Anyone in a supervisory position in the state of California must receive training within six months of being hired or promoted. The new regulations clarify that supervisors located outside of the state are not required to be trained. However, if any supervisor is in California – even if the other 50 employees are located elsewhere in the country – he or she is covered and must be trained.

What training is required?
The law requires at least two hours of “classroom or other effective interactive training and education regarding sexual harassment.” Training must be repeated once every two years.

What topics are covered?
Jennifer Berman, the managing director of CBIZ HR Advisory & Training Services in Chicago, which provides HR consulting services, said the training must encompass 12 main topics.
“Trainers should explain what constitutes unlawful harassment, what steps to take to prevent it, what a supervisor needs to do if it occurs, what the reporting process is for complaints and how the response to the filing of a complain works,” she said.
In addition, trainers will need to describe what the employer’s obligations are in conducting an investigation as well as explain what retaliation is and how it should be prevented.
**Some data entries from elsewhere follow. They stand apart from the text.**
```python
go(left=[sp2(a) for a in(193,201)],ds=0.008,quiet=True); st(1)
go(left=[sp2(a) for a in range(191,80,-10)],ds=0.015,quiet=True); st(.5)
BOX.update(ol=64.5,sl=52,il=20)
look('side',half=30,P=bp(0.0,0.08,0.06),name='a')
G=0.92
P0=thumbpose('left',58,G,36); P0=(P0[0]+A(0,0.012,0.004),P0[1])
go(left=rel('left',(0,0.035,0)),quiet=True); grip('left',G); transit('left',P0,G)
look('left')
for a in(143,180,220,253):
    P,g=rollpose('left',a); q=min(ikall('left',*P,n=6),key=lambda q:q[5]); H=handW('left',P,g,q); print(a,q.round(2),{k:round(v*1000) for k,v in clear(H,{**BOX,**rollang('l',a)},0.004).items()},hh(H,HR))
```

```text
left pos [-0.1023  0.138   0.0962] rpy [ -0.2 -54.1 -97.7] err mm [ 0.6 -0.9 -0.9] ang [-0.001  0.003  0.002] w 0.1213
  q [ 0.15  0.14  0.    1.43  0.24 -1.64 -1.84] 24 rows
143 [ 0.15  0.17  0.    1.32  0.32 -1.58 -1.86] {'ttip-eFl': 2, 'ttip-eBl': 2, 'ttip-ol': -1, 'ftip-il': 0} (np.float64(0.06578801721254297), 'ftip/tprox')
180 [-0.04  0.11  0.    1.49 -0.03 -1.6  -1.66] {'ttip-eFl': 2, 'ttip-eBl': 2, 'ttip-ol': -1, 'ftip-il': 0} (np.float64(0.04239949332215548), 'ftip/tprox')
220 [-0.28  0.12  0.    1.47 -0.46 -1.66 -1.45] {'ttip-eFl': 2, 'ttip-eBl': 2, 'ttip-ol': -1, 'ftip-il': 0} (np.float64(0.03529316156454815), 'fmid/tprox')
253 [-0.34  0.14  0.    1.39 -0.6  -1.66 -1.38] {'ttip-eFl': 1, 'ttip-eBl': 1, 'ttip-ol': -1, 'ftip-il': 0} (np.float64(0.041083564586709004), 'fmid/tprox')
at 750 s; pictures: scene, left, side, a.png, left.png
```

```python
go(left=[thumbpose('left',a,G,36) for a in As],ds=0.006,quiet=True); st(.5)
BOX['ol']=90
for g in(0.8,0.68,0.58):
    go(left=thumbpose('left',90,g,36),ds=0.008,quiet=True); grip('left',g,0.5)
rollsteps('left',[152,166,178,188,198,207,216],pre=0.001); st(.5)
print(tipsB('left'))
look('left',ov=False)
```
Finally, the training should include a review of the company’s anti-harassment policy and a discussion of the effects of harassment on employees.

What are the “interactivity” requirements?
The new regulations clarify the statute’s “interactivity” requirements. Live training sessions obviously meet this standard, but the regulations make clear that webinars and online training programs are also acceptable.
Berman said the key is being able to document and demonstrate that each attendee was accounted for throughout the program.
“We have a program where we present various hypotheticals and ask questions about them in a quiz format,” she said. “For those people who aren’t present, they e-mail answers to the questions and then we can track to make sure they actually responded.” Importantly, these Q-and-As are scattered throughout the training period, which ensures that the company can document someone’s attendance throughout. And the program allows for remote students to ask questions or make comments by e-mailing the teacher during the training session.
The new regulations also allow for pre-recorded sessions as long as the instructor responds to feedback – questions or comments from the students – within 48 hours.

Who can train?
The training instructor must be a “subject matter expert” to be a “qualified trainer.” The terms are defined in the statute, but essentially require legal education coupled with practical experience, Wasserman explained. While the regulations don’t mandate certification or a law degree to become a qualified trainer, the instructor must be able to explain the legal topics covered during the training session and answer questions from the students.
Wasserman also cautioned that the adequacy of training could be an issue in later litigation.
“I can see a situation where the issue could come up in the context of a sexual harassment claim. A plaintiff could make an argument about the adequacy of training and whether the statute was followed correctly,” she predicted.
Lotito noted that offering training in other languages might be necessary for employers with a staff that speaks English as a second language.
And trainers should also be prepared to deal with cultural differences, he added.

‘Foolhardy’ not to train
At the end of day, while only a handful of states legally mandate sexual harassment training, employment lawyers agree the California statute should encourage all employers to take precautions.
Berman pointed to two 1998 U.S. Supreme Court opinions that established employers can minimize or avoid liability if they conduct supervisory training. (Burlington Industries, Inc. v. Ellerth, 524 U.S. 742, and Faragher v. City of Boca Raton, 524 U.S. 775.)
“It would be very foolhardy not to be able to demonstrate that supervisors were given the appropriate training that would support an affirmative defense down the road and save potential litigation costs,” she said.
“The more training, the better,” Wasserman said. If an employment situation ever leads to litigation, “it always helps to show the employer takes the issue of sexual harassment very seriously and cares about its employees.”